Jungkook's Ending

10.1K 474 145
                                    

I rested my elbows on the balcony rail, looking up at the stars.

Even if there was a shooting star right now, my wish wouldn't matter.

I had lost.

I never wanted to be a king. I watched my father and Jin rule as kings, constantly tormented by publicity, policy, and safety. Father hid his misery better than Jin, but as we grew older, Jin learned how to fake a peaceful demeanor as well. I knew he was suffering. I knew he didn't sleep. I knew he would have chosen a different path if he could have.

Then I met Nara. I saw the same fake peaceful demeanor I saw in my father and in my brother, and I wanted to save her. The cycling of suffering would never break if someone didn't step in and tear it apart.

I swore I would be the one to do it, but I couldn't.

I looked over my shoulder, watching Y/N dance with Jin. She had come in so easily, breaking down the walls of our traditions as if she was built for it all along. She had no fake appearances - she cried when she wished, she rebelled when it suited her, and she only laughed when she meant it.

I wasn't the one who broke the cycle. She was.

Without trying, she had stepped in and taken my purpose from me. Everything I tried to control had fallen apart. I wanted to hate her for it. But as she danced with Jin, I knew it couldn't.

"You just might be stuck with me as your sister-in-law for a lifetime."

I spent so many days and nights wondering why those words bothered me. Why I hated the idea of her becoming my sister-in-law. Why I was ripped apart when she was kidnapped.

Seeing her dance with Jin... feeling the weight in my chest... I knew why.

But I couldn't say anything now.

I had lost.

The stars were beautiful, anyways. A small reminder that the world was bigger than my intense feelings that couldn't find a home for themselves.

"Planning another prank?" a voice asked next to me.

That voice...

I tried to hide my emotions with a smirk as I turned to Y/N. "I could be."

"Who's the target?"

"Wouldn't you like to know?"

"I would. It seems like I'm your favorite to torture."

"That's because you are my favorite."

"Am I?" she asked. "Am I your favorite, Jungkook?"

Her small voice made me turn my head again. She stared into me. Hard. I couldn't catch my breath for a moment as she waited for an answer. But how could I say anything? I didn't have the option. I had already made a fool of myself with Nara. I couldn't risk it again.

I looked away, trying not to spill my soul to her. She wanted to know if she was my favorite? Did she want to know my feelings about her? How could I say them now?

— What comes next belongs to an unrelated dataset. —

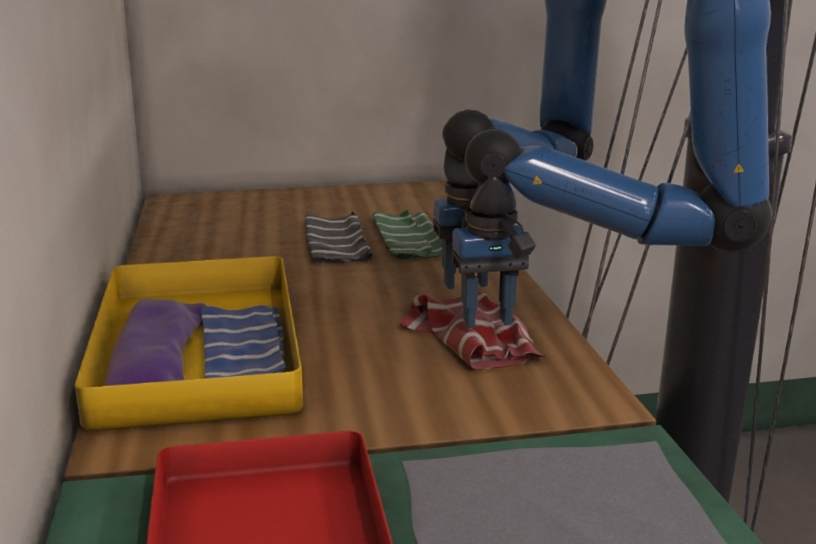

I bit hard on my lip, looking back up at the sky. But I couldn't speak.

I looked at her one last time, deciding to leave before I lost control. As I took one step from her, her face fell, her eyes dropping towards the floor. It was like seeing her heart drop.

The further I walked away, the more I couldn't stand the idea of it.

Maybe... just maybe...

I turned back, but she wasn't looking at me. Her shoulders were slumped, her back facing me as she looked up at the stars.

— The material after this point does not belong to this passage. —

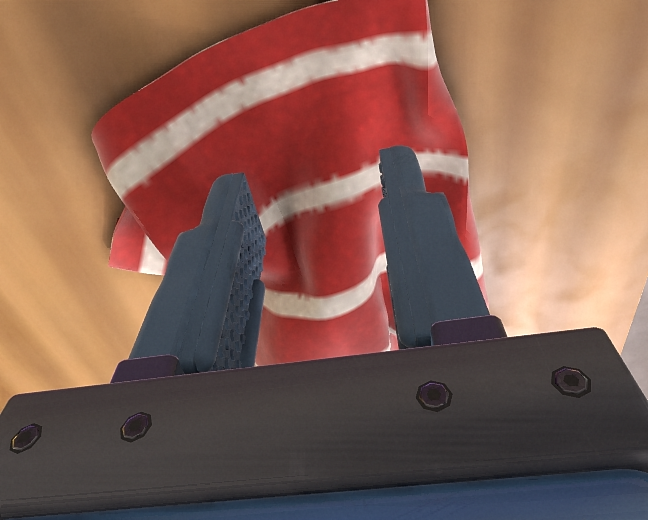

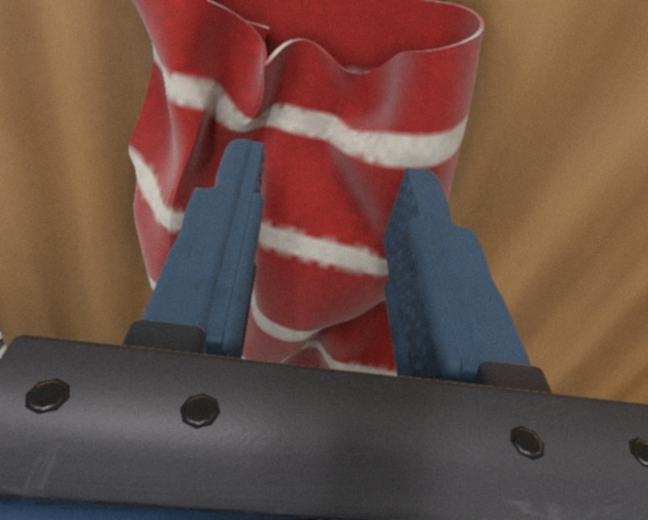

It was my only chance. It was the last thing I could control.

If it ended in hell, so be it. I had nothing left to lose.

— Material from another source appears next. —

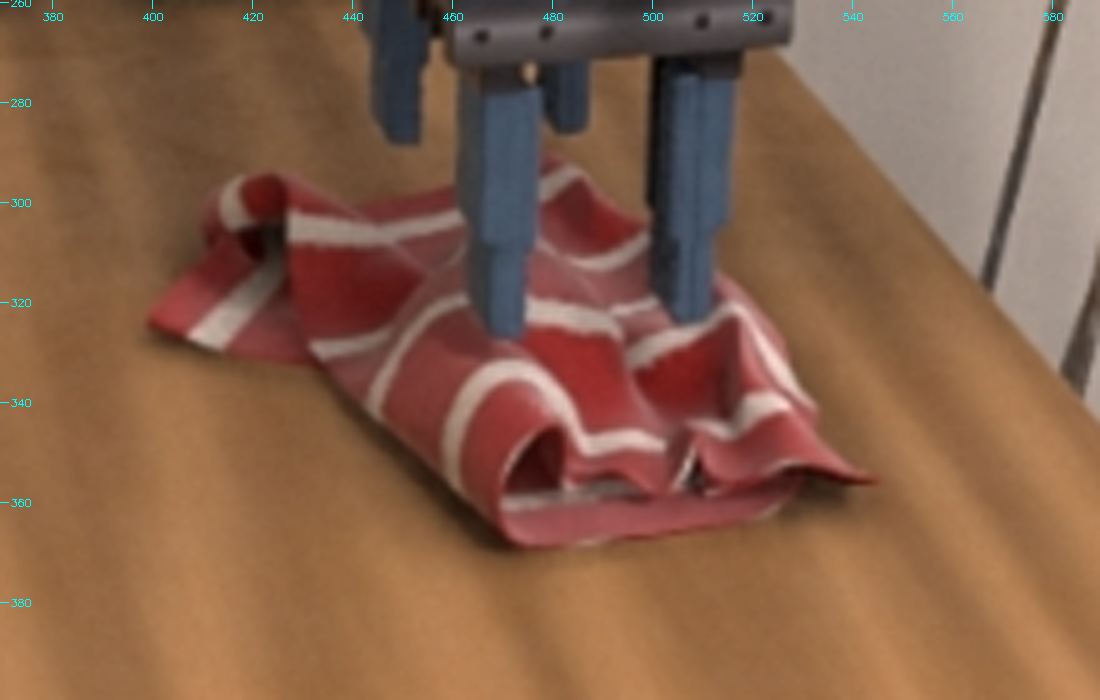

I stepped back towards her, putting my hands on her shoulders and gliding them down her soft arms. I leaned in, embracing her.

"Jung--" she started.

But I only leaned closer to her, kissing the nape of her neck. I reached for her fingers, capturing them in my own. She responded, holding my hand in return. I couldn't help but lean my face against her hair, smelling the sweet coconut scent.

I wasn't going to hold back this time.

"Be mine," I whispered in her ear.

She didn't speak.

"I don't care if you were meant for Jin," I continued. "I can't watch you with anyone else, and I won't allow you to be my sister. Not with the way I feel about you. I want to be with you, Y/N."

She broke our hands, turning to face me. "With me? Why?"

I reached up to move her hair behind her ear. "When I thought I lost you, I realized everything I liked about you. I love your strength. I love that you fearlessly put me in my place. You're also kind. And thoughtful. And beautiful."

I stepped in, closing the distance between us.

"I know I messed up a lot," I admitted. "I'm going to make it up to you. I promise you that."

"What about Nara?"

Of course she would ask about that. She had no reason not to. I smiled, Nara's memory bringing me warmth.

But it was time to let go.

"I loved her once," I replied, "but she was never meant to belong to me. But you... I won't accept that you belong to anyone else."

I wrapped my arm around her waist and ran my fingers through her hair.

"Be mine," I begged again.

I pressed my lips against hers. She stepped back, but I brought her back to my arms. I couldn't lose her now. I kissed her lips gently, wanting to show her my true affections. The taste of her made my chest burn. I pulled back and sucked in my breath, hoping the ache would subside.

It didn't.

I would have to kiss her more.

I returned my lips back to hers, kissing her harder than before. This time, she didn't step away. She relaxed in my arms, kissing me as much as I was kissing her.

I pulled back, stopping myself. "I need you, Y/N... Please..."

She put her hands on my shoulders, looking around the balcony, dazed. Then she burst into a smile, looking at me as if I was everything.

"I'm yours, Jungkook." she said. "I'm yours."

That was it? She agreed so easily?

I looked into her eyes, looking for some sign of irony. There wasn't any. She was staring at me the way I had always hoped a woman would. How long had she been looking at me with those eyes?

I held her close, leaning back in to smell her hair. Everything about her smelled so good. Her hair, her skin, her breath. I wanted to absorb all of it. I wanted all of her to be mine. I wanted to protect her. I wanted to stay beside her. I wanted to prove myself to her.

She gave me purpose.

She showed me what purpose looked like - natural, unanticipated, and pure. Something small and simple that made a lasting affect.

She didn't even know what she had done for us.

But I could spend the rest of my life telling her.  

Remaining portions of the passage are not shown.